Coolest Things I Learned This Week

Are Cults Underrated?

Jesse Michels observes that many of the most popular 20th-century studies revealed the downside of cults. From Philip Zimbardo’s Prison Experiment, we learned that group membership can make people act in terrible ways. Stanley Milgram's Shock Experiment showed that obedience to authority can cause similarly unethical behavior. The popularity of both discussions is, of course, a response to the horrors of World War II.

But what is a world without cults missing?

First, the belief in a radically different way of life. Cults are a place where people congregate to explore new ways of thinking, and the energy provided by the group makes them capable of extraordinary achievements. Second, the tight-knit experience of togetherness. As kids, we always loved feeling like we were in on a secret and cults provide the same rush of excitement for adults.

Though I’m not endorsing them, “cult” has an exclusively dirty connotation today. Maybe it's time to change that.

Given the creative potential of cults, it’s no surprise that the best Silicon Valley companies feel like one. Risk management isn’t a riskless enterprise. Reducing risk also comes with reducing upside potential.

Perhaps, we’re too hard on cults.

Also, if you aren’t following Jesse Michels’ YouTube channel, American Alchemy, it’s time to change that.

— —

Bursts of Creativity

What types of creatives thrive in bursts? Which ones benefit from consistent output?

On the burst front, Einstein was famous for a “Miracle Year” in 1905 where he published four groundbreaking papers — one outlined his theory of the photoelectric effect, another explained Brownian motion, another introduced special relativity, and another demonstrated mass-energy equivalence. That’s an insane year. Though he published a paper on general relativity in 1916 and applied that theory to the structure of the universe one year later, the majority of his output was clustered.
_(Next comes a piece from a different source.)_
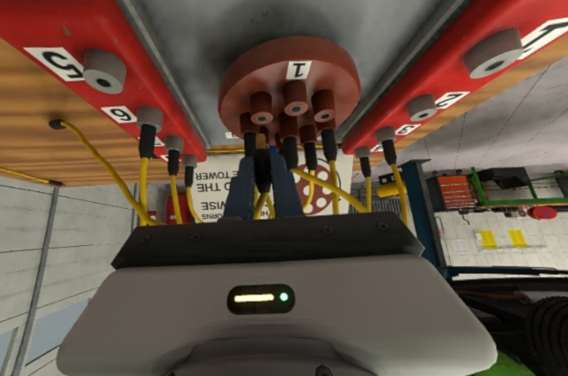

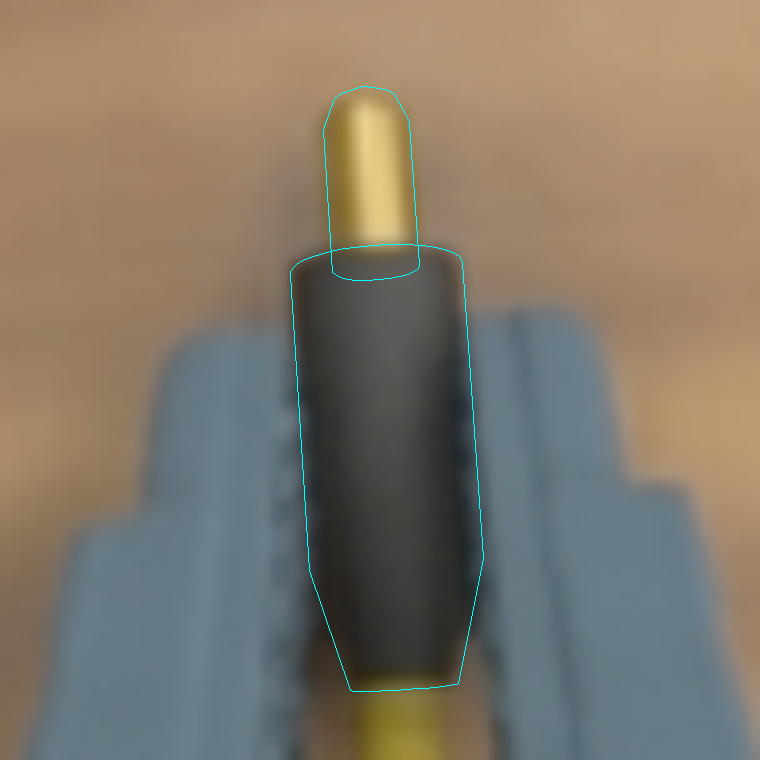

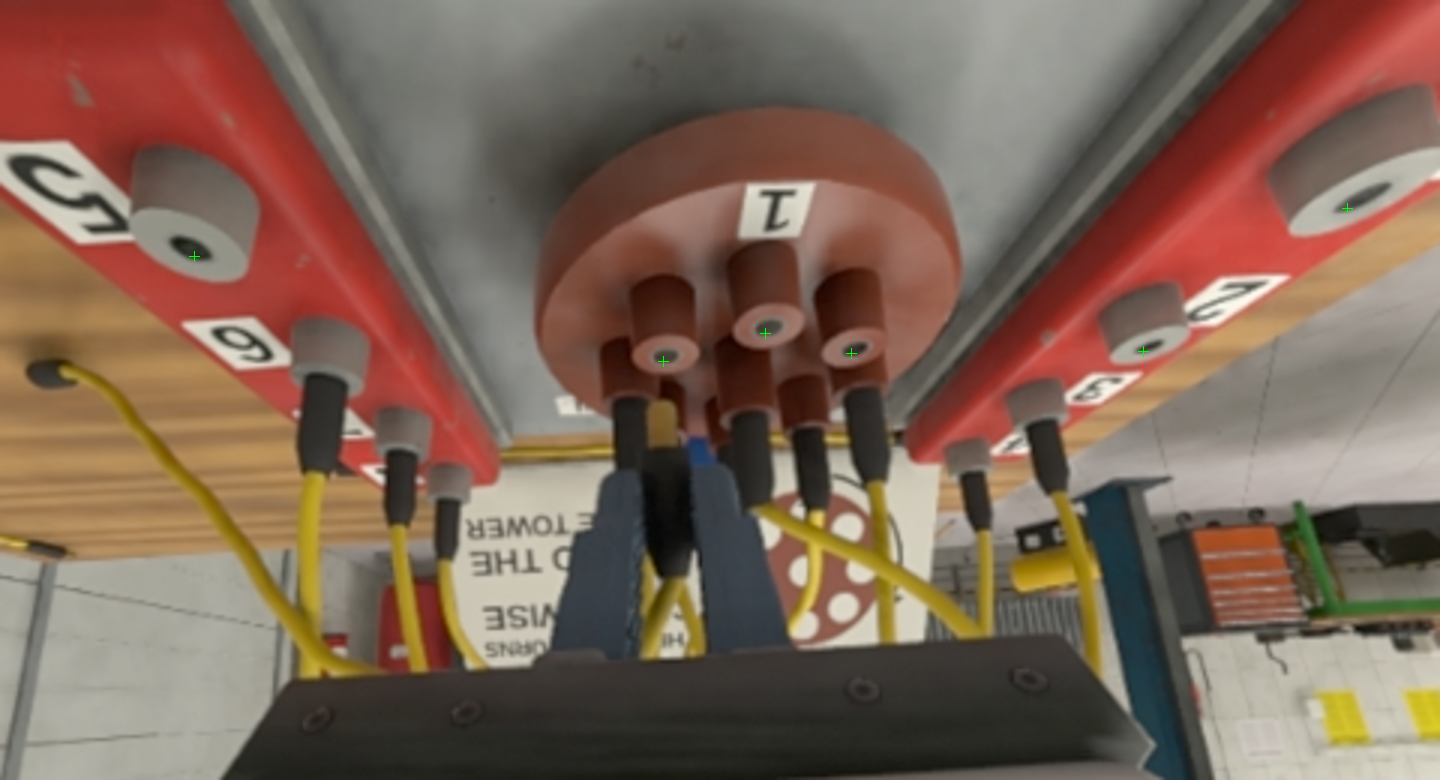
In my conversation with Tyler Cowen, he mentioned that Proust wrote Remembrance of Things Past in a burst. Likewise, Cervantes wrote Don Quixote in a burst, which is his best work by far. But on the side of consistency, you have people like Picasso, Shakespeare, and Johann Sebastian Bach, who were consistently productive.

— —

Company Building

Companies are like a ball: When the incentives are misaligned, the organization is stuck. But when everybody is aligned and marching in the same direction, the company can make rapid progress.
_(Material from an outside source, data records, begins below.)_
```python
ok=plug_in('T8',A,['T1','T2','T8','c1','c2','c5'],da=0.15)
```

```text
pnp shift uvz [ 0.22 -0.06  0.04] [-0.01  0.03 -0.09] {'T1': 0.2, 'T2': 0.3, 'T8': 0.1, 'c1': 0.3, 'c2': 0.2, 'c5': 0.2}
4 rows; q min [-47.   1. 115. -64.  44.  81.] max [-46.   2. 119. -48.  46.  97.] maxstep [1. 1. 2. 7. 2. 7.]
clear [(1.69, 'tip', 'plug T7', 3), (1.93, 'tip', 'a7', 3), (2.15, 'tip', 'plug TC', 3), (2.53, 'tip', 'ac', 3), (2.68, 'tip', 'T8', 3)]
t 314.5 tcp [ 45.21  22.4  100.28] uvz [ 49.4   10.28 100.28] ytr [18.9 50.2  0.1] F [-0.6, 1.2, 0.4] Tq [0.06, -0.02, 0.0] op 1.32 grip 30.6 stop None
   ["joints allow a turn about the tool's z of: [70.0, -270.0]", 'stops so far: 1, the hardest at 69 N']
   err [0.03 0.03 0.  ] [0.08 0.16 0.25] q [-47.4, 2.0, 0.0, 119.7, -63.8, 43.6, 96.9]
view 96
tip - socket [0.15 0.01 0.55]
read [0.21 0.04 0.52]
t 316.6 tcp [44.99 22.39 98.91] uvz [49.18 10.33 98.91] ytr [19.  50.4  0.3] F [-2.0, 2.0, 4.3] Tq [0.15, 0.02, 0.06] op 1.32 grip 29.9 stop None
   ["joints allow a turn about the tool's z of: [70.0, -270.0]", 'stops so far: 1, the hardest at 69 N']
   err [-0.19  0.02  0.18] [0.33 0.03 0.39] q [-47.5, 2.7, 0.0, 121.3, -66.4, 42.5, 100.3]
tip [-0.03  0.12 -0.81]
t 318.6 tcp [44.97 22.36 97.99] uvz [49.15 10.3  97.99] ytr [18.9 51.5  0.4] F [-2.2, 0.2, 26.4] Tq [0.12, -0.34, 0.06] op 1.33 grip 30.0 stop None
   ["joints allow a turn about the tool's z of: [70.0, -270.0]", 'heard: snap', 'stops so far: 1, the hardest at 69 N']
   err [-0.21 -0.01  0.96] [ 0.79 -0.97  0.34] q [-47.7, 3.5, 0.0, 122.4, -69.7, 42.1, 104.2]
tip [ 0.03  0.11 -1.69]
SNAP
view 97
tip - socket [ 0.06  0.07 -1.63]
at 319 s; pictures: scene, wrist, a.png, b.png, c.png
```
Aligning arrows is the CEO’s responsibility.

— —

The Delta of Progress

Achievement doesn’t make us as happy as we think it will. Perhaps, humanity depends on this delta because being more rational about the gains from achievement would make us less productive.

— —

Testing the Social Health of a City

I use a heuristic to judge the social health of cities I explore.

Among my favorites is the quality of public bathrooms. Only a select number of cities have free and clean public bathrooms (Tokyo comes to mind). Many cities require you to pay a small fee to use the toilet, which isn’t an issue if they’re clean.

But closed restrooms are the ultimate sign of urban decay. They imply that a city can’t trust people to use them responsibly and that society has fallen to the tragedy of the commons.

Locked bathrooms also reveal a decaying culture because they wouldn’t have originally been built if urban planners thought nobody would use them

I snapped this locked bathroom photo in Austin last week.

Photo of the Week

This week, I'll be making my first trip to Ireland, and next week, I'll be in London for my first time as an adult. Your travel recommendations for both cities are appreciated!

In Dublin, I'll be seeing Tom McCarthy who reached out to me with the best cold email I've ever received. He's one of the youngest people in history to build a nuclear fusion reactor and is one of the most intellectually curious people I know. Today, at only 21 years of age, he runs a startup accelerator in Dublin called Patch which he calls "Hogwarts for teenagers."

We snapped this photo in New York City together a few years ago.